The retrospective study identified the use of IV PPI for inappropriate indications in 72 (50%) of patients with UGIB.
The correct dosing regimen was used in only 25% of patients with UGIB.
In total, IV PPI was used appropriately in terms of dosing and indication in only 21% (95% confidence interval, CI: 14 to 27) of patients with UGIB.
Only 33% of patients without UGIB were truly NPO, and only 51% received the correct dosing frequency.
In total, IV PPI was used appropriately in terms of dosing and indication in only 14% (95% CI: 7 to 22) of patients without UGIB.

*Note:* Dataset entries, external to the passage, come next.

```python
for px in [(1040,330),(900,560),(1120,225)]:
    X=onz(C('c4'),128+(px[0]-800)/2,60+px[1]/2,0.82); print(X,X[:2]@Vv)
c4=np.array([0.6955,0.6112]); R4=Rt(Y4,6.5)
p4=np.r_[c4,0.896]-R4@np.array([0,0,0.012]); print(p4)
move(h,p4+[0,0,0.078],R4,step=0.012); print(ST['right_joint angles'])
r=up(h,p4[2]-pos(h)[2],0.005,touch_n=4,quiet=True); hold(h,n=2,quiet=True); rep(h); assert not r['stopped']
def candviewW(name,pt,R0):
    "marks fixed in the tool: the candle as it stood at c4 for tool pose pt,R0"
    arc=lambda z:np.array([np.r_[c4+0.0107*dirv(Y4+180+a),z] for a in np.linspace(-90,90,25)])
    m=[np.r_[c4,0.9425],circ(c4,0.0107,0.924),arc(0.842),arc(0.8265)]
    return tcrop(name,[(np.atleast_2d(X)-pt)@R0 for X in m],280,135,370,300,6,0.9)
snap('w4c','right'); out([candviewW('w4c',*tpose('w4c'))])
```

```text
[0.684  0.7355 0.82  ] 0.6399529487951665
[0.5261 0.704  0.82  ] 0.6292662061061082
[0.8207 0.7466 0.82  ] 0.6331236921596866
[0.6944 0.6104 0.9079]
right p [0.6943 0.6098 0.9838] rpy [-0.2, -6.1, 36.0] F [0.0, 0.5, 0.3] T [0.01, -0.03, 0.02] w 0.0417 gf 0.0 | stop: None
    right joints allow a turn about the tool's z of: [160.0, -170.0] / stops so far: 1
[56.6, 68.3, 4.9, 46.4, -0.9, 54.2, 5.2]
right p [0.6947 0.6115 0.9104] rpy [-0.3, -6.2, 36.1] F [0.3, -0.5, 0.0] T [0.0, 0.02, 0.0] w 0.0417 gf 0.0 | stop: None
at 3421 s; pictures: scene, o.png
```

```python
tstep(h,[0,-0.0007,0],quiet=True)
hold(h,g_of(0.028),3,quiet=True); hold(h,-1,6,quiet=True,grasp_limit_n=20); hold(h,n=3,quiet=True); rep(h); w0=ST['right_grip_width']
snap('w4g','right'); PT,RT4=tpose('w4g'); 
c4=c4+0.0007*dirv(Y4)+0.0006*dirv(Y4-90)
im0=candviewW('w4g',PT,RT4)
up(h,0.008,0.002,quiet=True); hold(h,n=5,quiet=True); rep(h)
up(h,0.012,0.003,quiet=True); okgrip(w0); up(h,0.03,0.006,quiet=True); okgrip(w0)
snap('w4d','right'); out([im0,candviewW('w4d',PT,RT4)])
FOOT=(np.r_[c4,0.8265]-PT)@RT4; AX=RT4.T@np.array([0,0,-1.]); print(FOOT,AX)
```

A longer time to delay to endoscopy (odds ratio per extra hour 1.06, 95% CI: 1.01 to 1.1; p=0.006) and younger patient age (odds ratio per increased decade 0.72, 95% CI: 0.5 to 0.99; p=0.02) were found to be independently associated with higher inappropriate use of IV PPI in a multivariate analysis.
The multidisciplinary intervention was found to significantly reduce inappropriate prescribing of IV PPI by 26% (95% CI: 10 to 42) among patients with UBIG and by 41% (95% CI: 24 to 58) among patients without UBIG, (p<0.0001 for both).
When the 30 patients whose IV PPI was considered inappropriate and was corrected by pharmacists were included in the analysis, the results were not changed (a reduction of 22%).